Global-security think tanks and war colleges around the world are scrutinizing the prospects of what this nuclear shield tactic may mean for eager autocrats with access to battlefield nukes. Think not only of China but also of Iran.

Ironically, given what’s happening in Ukraine, there’s another promising weapon in the field showing itself potentially to be more lethal than many realized, including Mr. Putin. Who knows, it may have more strategic value than nuclear swords and shields. The power of economic sanctions, especially when wielded in concert with allies, international financial institutions and corporations, may prove in an interconnected world of business and finance to be the weapon of greatest consequence.

President Biden’s two-hour meeting with Xi Jinping was about China’s ultimate relationship with Russia, but it also may have been about what Biden hopes China may have learned about economic consequences.

China finds itself betwixt and between. Long a herald for the sacrosanct sovereignty of nations, China finds itself at risk of violating its principles to defend its autocratic partner. The tortured result is a bunch of political gobbledygook in which China declares it wants a negotiated peace but refuses to publicly denounce Russia’s war-crimes in Ukraine. It’s a case of being afraid to abandon a mentally disturbed strongman ally, but at the same time not wanting to associate too strongly and risk getting hit with debilitating sanctions. How the world is reacting to Russia is likely how the world would react to China assaulting Taiwan. China could ill afford such devastating economic consequences… or could they?

Here are some economic facts. China’s trade with Russia annually is worth slightly less than $150 billion a year. China’s trade with the United States is worth slightly more than $750 billion a year. China’s trade with the European Union is worth slightly more than $800 billion. That’s a 15:1 ratio of trade value. The bottom line in numbers: The West’s, $1.55 trillion to Russia’s, $150 billion. That’s why unified economic weaponry may be the new nukes of the 21st century, and why China is dangerously walking a careful tightrope on Ukraine. It’s also why Russia, in spite of its outsized military power, with an economy just the size of Italy, is globally weak. Truth be known, its “economic weaponry” is relatively puny.

What all of this leads to is a strategic rebalancing of global power, not wholly defined by nuclear warheads.
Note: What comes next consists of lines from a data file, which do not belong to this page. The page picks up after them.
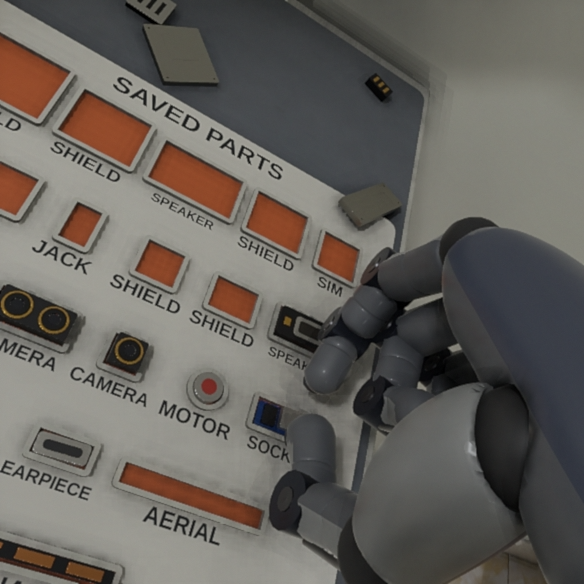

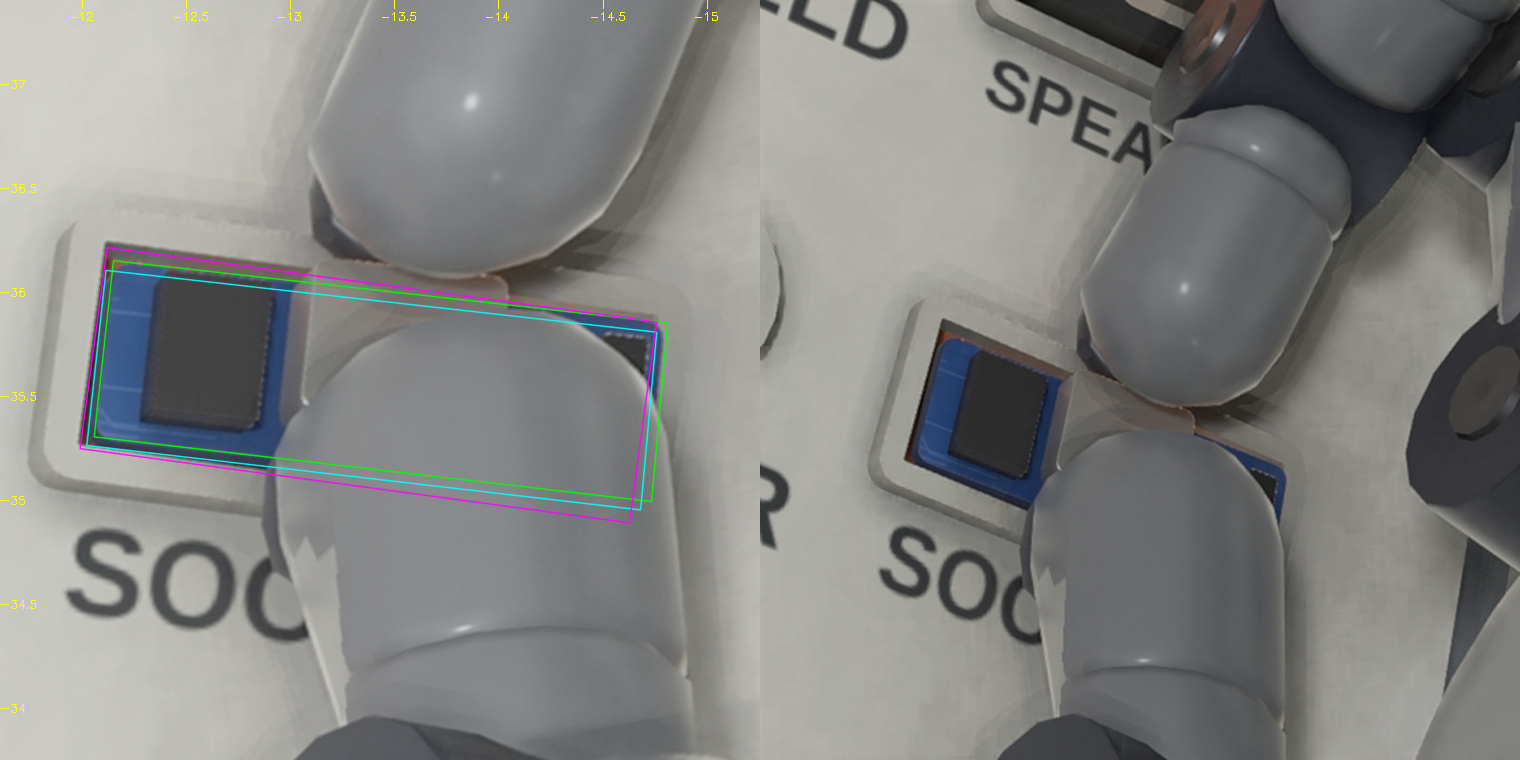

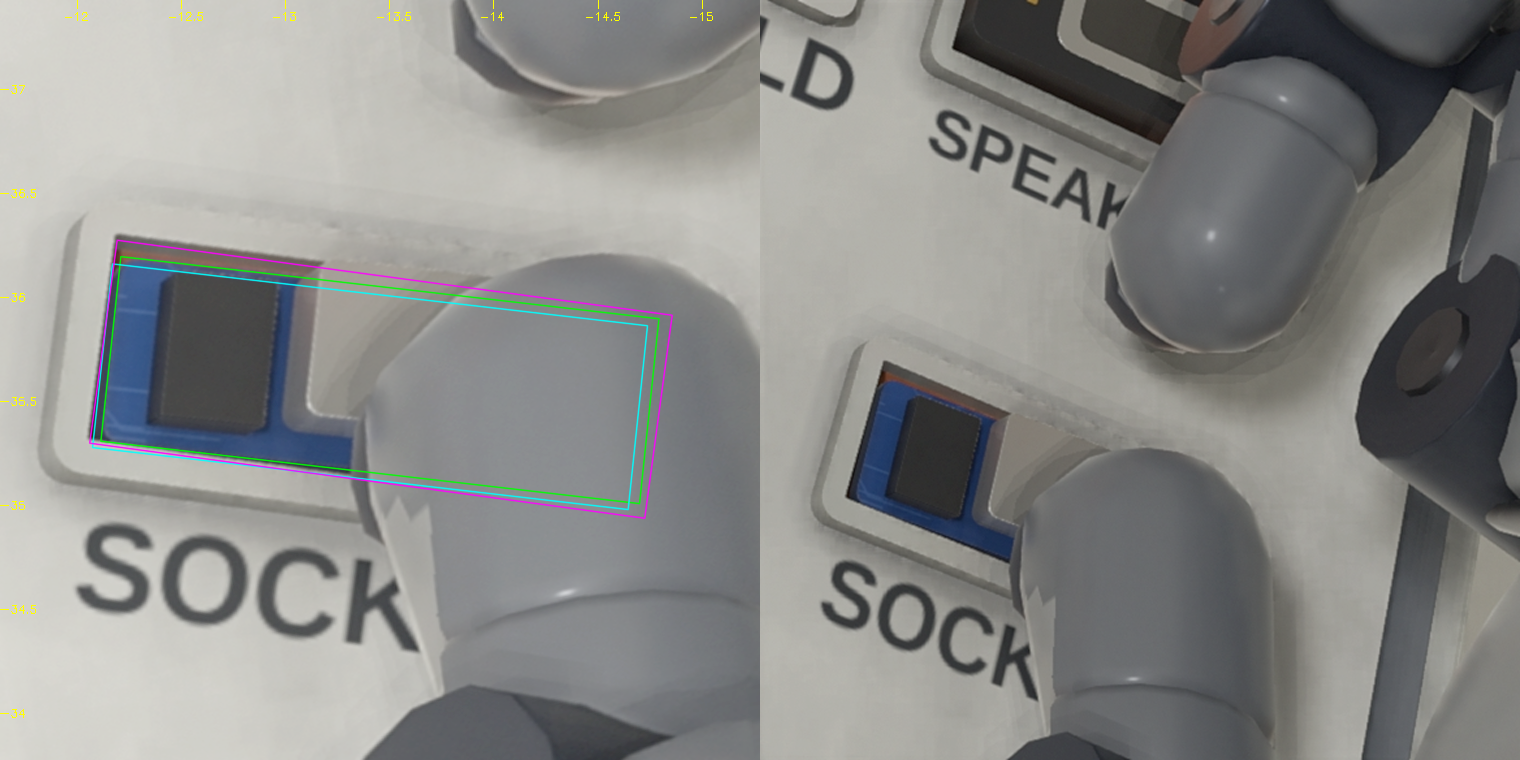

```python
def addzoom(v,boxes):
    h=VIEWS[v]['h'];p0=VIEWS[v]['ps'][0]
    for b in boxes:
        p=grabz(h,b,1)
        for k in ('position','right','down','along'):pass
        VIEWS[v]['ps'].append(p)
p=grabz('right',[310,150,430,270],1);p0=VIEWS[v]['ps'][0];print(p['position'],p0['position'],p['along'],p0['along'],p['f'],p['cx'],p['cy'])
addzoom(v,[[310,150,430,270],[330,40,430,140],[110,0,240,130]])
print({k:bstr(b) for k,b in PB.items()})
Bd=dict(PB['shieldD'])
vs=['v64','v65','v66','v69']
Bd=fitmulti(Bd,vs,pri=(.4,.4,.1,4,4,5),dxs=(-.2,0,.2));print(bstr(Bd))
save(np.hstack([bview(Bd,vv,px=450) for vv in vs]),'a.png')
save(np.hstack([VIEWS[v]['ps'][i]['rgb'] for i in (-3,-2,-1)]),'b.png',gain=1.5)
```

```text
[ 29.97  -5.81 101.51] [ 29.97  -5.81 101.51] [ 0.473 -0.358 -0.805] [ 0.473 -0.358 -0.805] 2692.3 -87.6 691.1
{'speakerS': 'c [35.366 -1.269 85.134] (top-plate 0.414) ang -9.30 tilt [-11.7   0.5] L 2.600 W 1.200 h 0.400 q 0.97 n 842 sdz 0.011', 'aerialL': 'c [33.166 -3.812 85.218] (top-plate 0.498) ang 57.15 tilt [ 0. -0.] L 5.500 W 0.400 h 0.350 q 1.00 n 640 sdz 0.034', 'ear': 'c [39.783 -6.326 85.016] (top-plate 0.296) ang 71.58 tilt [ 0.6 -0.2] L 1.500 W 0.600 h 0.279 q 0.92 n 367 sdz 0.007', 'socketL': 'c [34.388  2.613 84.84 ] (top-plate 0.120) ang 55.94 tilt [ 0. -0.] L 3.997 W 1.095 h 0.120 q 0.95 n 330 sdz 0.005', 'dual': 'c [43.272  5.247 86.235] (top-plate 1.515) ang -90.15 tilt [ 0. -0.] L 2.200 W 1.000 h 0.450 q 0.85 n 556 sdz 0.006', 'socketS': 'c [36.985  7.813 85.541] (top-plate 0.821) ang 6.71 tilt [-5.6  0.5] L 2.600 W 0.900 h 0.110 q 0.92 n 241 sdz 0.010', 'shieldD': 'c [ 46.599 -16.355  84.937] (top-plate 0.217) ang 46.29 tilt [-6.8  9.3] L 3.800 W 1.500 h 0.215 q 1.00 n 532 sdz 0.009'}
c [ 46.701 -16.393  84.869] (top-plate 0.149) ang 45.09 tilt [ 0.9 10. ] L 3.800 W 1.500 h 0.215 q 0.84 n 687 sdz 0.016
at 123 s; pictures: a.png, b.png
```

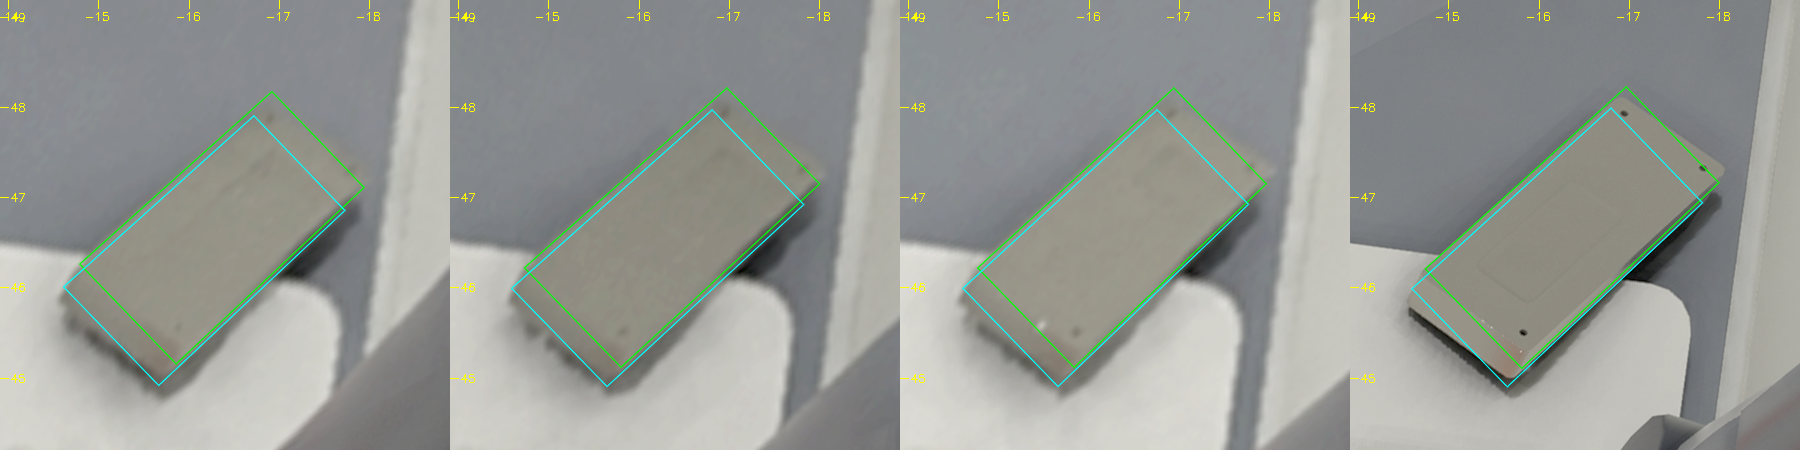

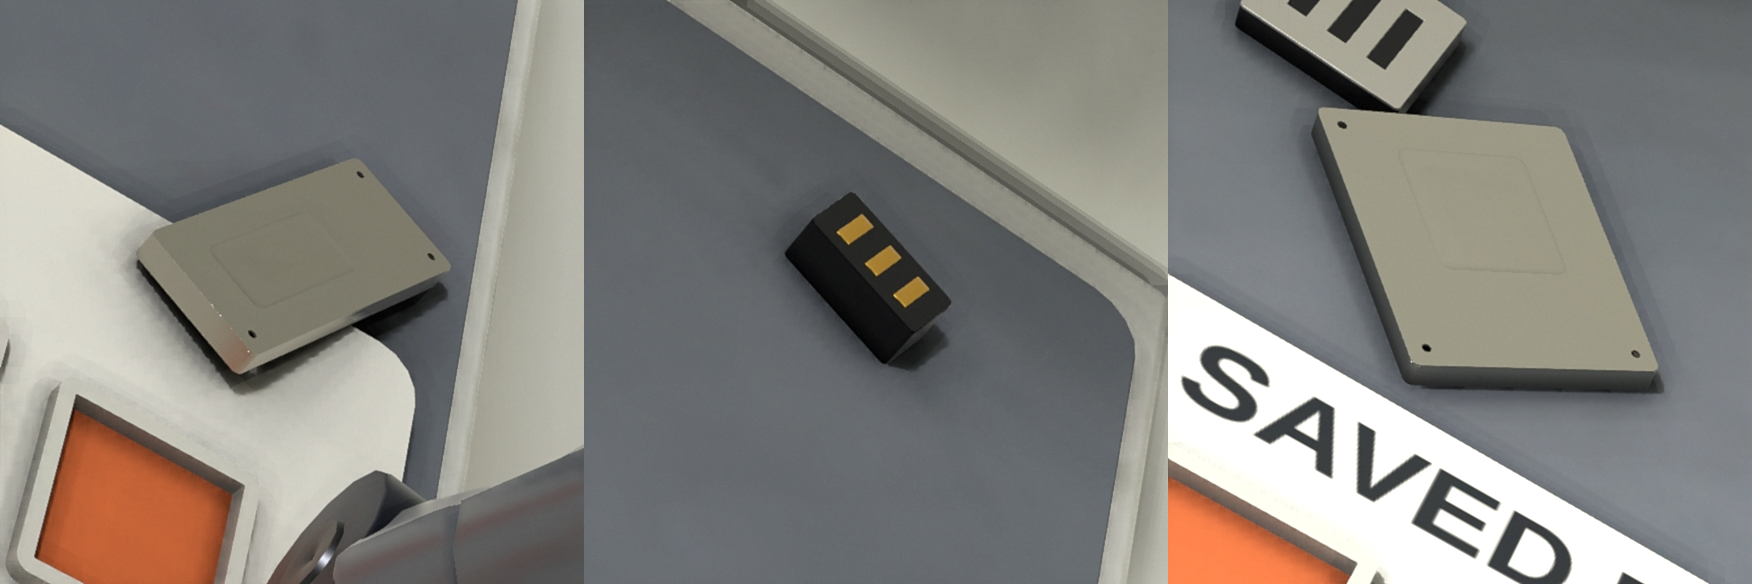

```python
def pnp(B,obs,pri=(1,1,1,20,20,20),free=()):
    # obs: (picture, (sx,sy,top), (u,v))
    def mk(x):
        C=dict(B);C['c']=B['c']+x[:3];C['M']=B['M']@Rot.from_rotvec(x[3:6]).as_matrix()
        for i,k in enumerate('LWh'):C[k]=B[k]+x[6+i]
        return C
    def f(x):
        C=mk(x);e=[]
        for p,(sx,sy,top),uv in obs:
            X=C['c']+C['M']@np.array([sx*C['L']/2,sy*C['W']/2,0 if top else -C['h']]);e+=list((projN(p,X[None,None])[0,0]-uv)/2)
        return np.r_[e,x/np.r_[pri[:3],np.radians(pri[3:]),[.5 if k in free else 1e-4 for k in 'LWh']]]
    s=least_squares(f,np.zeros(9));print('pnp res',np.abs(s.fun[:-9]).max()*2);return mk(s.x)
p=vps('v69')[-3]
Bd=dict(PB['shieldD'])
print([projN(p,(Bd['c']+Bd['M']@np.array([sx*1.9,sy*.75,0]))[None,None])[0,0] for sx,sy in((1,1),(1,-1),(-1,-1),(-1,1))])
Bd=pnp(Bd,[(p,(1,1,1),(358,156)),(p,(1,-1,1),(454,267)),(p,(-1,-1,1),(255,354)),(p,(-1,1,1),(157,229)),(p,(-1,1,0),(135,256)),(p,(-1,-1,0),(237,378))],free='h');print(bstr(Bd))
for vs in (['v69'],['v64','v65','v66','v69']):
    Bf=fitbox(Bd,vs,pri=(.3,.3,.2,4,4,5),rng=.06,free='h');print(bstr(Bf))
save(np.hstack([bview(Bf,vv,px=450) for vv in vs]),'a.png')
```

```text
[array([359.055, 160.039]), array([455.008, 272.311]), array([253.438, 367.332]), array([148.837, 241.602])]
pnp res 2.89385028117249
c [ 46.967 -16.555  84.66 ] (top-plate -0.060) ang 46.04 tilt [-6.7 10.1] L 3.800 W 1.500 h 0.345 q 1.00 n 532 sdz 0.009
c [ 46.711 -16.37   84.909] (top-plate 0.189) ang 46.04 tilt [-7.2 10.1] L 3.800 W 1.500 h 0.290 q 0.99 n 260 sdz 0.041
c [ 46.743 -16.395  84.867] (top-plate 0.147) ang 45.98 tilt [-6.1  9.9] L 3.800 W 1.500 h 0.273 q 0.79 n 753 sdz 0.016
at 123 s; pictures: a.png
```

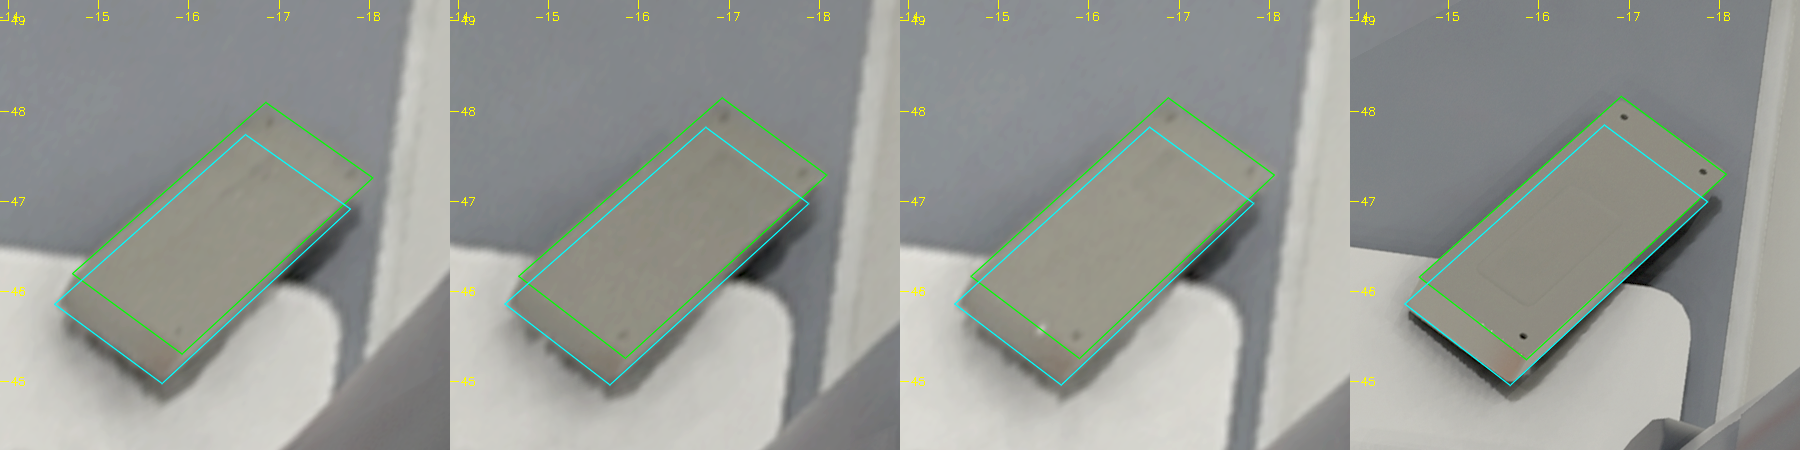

Instead, emergent strategic power runs through the coalescence of economic and financial interests determined to have global stability and to form integrated economic alliances ready to collectively sanction dictators consumed with grandiose imperial motives.

The integrated nature of economic enterprises around the world have come to so dominate the national security interests of nation states that there seems to be little tolerance for petty dictators who are more focused egotistically on imperial power than on the economic stability that is prerequisite to global peace. Who would have thought — integrated economic togetherness — a more lethal tactic than thermal nuclear weapons?

Bill Sims is a Hillsboro resident, retired president of the Denver Council on Foreign Relations, an author and runs a small farm in Berrysville with his wife. He is a former educator, executive and foundation president.